Le parlement iranien envisage de faire adopter une loi imposant des frais aux navires pour un "passage sûr" à travers le détroit d’Ormuz, actuellement largement bloqué et perturbant l’économie mondiale, selon des médias iraniens.
D'après l’agence semi-officielle ISNA, samedi, citant un membre de la commission économique du parlement, Saeed Rahmatzadeh, qu’un projet de loi a été préparé pour facturer les navires transitant par ce détroit stratégique.

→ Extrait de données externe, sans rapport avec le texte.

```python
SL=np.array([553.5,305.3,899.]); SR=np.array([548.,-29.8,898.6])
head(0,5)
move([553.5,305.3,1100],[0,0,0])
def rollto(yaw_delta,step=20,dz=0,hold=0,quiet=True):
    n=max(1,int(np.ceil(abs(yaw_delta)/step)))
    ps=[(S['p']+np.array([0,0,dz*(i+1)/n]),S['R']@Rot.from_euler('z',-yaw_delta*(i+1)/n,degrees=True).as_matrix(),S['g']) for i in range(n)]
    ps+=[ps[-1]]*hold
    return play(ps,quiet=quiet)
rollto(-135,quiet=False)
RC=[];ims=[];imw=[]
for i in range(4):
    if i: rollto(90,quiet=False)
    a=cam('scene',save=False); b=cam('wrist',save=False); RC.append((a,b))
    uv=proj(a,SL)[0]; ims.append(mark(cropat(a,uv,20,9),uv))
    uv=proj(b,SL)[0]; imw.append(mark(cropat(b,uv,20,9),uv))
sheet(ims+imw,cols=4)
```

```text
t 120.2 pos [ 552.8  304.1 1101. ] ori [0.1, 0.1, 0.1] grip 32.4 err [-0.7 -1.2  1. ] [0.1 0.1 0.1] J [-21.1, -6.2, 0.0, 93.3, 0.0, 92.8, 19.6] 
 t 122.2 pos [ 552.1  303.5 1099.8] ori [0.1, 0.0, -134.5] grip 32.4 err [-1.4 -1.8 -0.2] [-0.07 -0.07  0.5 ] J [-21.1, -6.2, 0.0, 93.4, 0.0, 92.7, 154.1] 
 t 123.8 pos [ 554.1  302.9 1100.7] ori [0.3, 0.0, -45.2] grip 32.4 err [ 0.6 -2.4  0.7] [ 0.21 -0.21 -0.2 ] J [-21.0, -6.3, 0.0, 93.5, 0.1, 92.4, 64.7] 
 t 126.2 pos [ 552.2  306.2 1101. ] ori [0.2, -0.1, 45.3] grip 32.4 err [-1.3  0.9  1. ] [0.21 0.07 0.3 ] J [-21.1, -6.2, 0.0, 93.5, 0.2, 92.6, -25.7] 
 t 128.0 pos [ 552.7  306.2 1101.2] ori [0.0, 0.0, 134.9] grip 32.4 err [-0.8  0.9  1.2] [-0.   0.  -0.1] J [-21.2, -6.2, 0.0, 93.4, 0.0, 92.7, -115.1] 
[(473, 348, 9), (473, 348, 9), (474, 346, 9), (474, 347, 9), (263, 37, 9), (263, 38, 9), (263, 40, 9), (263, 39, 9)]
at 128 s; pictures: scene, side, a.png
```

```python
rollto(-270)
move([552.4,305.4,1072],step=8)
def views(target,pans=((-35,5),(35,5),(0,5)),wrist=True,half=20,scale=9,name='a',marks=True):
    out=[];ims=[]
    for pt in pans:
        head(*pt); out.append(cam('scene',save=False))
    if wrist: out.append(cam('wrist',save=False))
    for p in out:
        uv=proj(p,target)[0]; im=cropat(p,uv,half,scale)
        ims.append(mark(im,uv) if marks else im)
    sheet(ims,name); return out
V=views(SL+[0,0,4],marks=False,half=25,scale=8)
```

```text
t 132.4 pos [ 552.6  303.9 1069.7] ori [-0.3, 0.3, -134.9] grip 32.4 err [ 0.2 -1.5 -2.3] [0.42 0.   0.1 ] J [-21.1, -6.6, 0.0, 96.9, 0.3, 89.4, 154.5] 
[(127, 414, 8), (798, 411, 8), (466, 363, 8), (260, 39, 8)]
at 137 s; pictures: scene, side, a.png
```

Le 2 mars, l’Iran avait annoncé des restrictions de navigation dans le détroit, avertissant qu’il pourrait cibler les navires tentant de traverser sans coordination, en réponse aux frappes américano-israéliennes en cours.
Environ 20 millions de barils de pétrole y transitent quotidiennement, faisant de ce passage un des points de passage énergétique les plus critiques au monde.
La perturbation actuelle a déjà entraîné une hausse des coûts d’expédition et d’assurance et suscité des inquiétudes économiques mondiales.
Vendredi, le ministre iranien des Affaires étrangères Abbas Araghchi a indiqué que Téhéran soutenait d’autres pays pour assurer le transit dans le détroit, précisant qu’un passage sûr pourrait être garanti si des États comme le Japon coordonnaient leurs opérations avec l’Iran.
Les frappes américano-israéliennes contre l’Iran ont commencé le 28 février, et Téhéran a riposté par des frappes répétées de drones et de missiles visant Israël et les pays du Golfe hébergeant des installations militaires américaines.